国境付近の日差しは厳しく、布を張ってなんとか凌いでいました。
曹さんはSNSで中国政府を批判し、一年半収監されていたそうです。
■ アメリカ入国後の中国人不法移民の生活は?
国境で取材した際、中国人の不法移民の多くは、あまり英語を話すことが出来ませんでした。いったい彼らはどのようにしてアメリカで生活していくのか。その答えは、私の住むニューヨークで見ることが出来ました。
ニューヨークにある『フラッシング(Flushing)』という名前の中華街。通りには中国語で書かれた看板が立ち並び、スーパーの商品名もすべて中国語で書かれています。住民の多くは中国系で、ここであれば英語が話せなくても中国語だけで生活が成り立ちそうです。
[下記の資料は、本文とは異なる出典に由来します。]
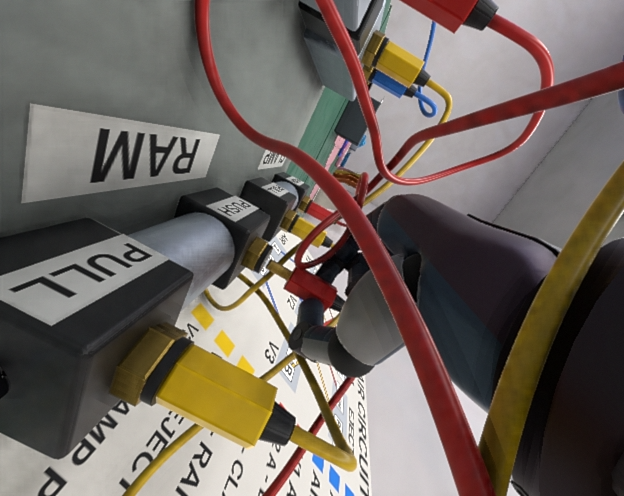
この街に、中国人の不法移民が集まるということで、早朝、取材をしてみると、街の一角に多くの人の姿がありました。彼らは、不法なビザなしでの日雇いの仕事を求めて集まっていて、業者の車が来るたびに人だかりができていました。
ニューヨークにある中華街、フラッシング。一見しただけでは、ここがアメリカとは思えません。
早朝、日雇いの仕事を求め多くの不法移民が集まっていました。
■ 大統領選への影響は
今回の国境取材で見た密入国の瞬間は、島国で生まれ育った私にとっては信じられないような光景でした。しかし、陸続きの国境を有するアメリカでは、現在、日常的に不法移民が流入しています。
国境付近の住民は、毎日自宅の敷地内を何百人もの不法移民が通っている現状は、バイデン政権の政策のせいだと不満を持っていましたし、ニューヨークでも不法な就労が横行している状況は、多くのアメリカ人にとって肯定できるものではないでしょう。
今後、トランプ氏、ハリス氏、それぞれの掲げる移民政策が大統領選にどう影響するのか、11月の本選の後に、また報告したいと思います。
筆者 奥には国境の壁から歩いてくる不法移民たち。